A two-sample Mendelian randomization study to explore the causal relationship between immune inflammatory factors and systemic lupus erythematosus

Background The effect of inflammatory factors on systemic lupus erythematosus has now been widely recognized, however, causal relationship between inflammatory factors and SLE pathogenesis is uncertain. Methods Aggregate statistics for each inflammatory factor and immune feature are publicly available from the Genome-Wide Association Study catalog. This dataset includes a total of 91 inflammatory factors and 731 immune phenotypes, The initial GWAS of immune features used data from 3,757 individuals of European descent. Correlations were examined after adjusting for covariates. The overall impact of inflammatory on SLE can be dissected into the direct and indirect effects.

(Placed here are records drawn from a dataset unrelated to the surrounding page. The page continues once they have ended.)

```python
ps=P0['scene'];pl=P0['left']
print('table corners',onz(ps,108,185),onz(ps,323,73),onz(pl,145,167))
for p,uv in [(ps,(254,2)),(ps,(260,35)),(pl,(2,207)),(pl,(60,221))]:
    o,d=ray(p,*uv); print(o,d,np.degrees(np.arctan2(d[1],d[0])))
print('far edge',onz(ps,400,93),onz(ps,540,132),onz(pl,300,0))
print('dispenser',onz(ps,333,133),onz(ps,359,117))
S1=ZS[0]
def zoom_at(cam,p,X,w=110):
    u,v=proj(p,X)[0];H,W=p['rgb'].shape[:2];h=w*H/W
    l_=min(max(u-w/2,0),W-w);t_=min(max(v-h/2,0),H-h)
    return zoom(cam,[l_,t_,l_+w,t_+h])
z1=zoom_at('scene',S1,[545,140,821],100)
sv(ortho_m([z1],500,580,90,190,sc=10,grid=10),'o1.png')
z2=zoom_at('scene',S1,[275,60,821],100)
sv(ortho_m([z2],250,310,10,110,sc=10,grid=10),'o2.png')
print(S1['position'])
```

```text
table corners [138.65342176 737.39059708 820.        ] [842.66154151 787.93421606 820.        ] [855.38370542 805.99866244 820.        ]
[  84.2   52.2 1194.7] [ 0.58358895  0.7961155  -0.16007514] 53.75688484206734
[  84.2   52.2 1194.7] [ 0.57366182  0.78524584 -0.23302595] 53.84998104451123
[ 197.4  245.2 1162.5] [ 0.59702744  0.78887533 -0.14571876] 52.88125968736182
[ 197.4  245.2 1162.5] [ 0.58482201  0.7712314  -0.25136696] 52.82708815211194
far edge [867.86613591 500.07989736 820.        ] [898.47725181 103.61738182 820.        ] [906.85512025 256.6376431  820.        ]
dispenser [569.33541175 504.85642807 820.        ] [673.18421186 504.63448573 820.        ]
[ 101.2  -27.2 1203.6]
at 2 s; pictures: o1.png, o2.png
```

The inverse variance weighing method is a standard MR method for causal analysis. Sensitivity analysis was also perform to optimize the reliability and accuracy of the results. Results Potential association was identified between the levels of caspase 8, fractalkine, IL-2, signaling lymphocytic activation molecule (SLAM), T cell surface glycoprotein CD8 isoform, TNF ligand superfamily member 14, and TNF receptor superfamily member 9 (TNFRSF9) and SLE occurrence.(P<0.05). Among 28 immune features analyzed, Nine and nineteen exhibited a positive and negative causal relationship with SLE. When selecting the inflammatory factors with the most significant P-values and 28 immune features in the MR analysis. IL-2 levels was significantly associated with increased SLE risk ( P = 0.029, β = 0.41, OR = 1.508, 95% CI = 1.040–2.185). Total effect of IL-2 levels on SLE was 0.410, The breakdown of this effect yielded an indirect effect of 0.024, mediated through the percentage of CD25 ^hi CD45RA ⁻ CD4 ⁺ Tregs, and a direct effect of 0.386 with a mediation rate of 6.05%. MR-Egger intercept test showed that there was no significant horizontal pleiotropy (P > 0.05) among the IVs. Sensitivity analysis supported the validity of the analysis. Conclusions These study exhibited causal associations between Caspase 8, fractalkine, IL-2, SLAM, T cell surface glycoprotein CD8 isoform, TNF ligand superfamily member 14, and TNFRSF9 and the etiology of SLE. Immune features are probably involved in this process. Our study suggested that IL-2 may mediated through new regulatory mechanism and may likely be potential therapeutic targets for SLE.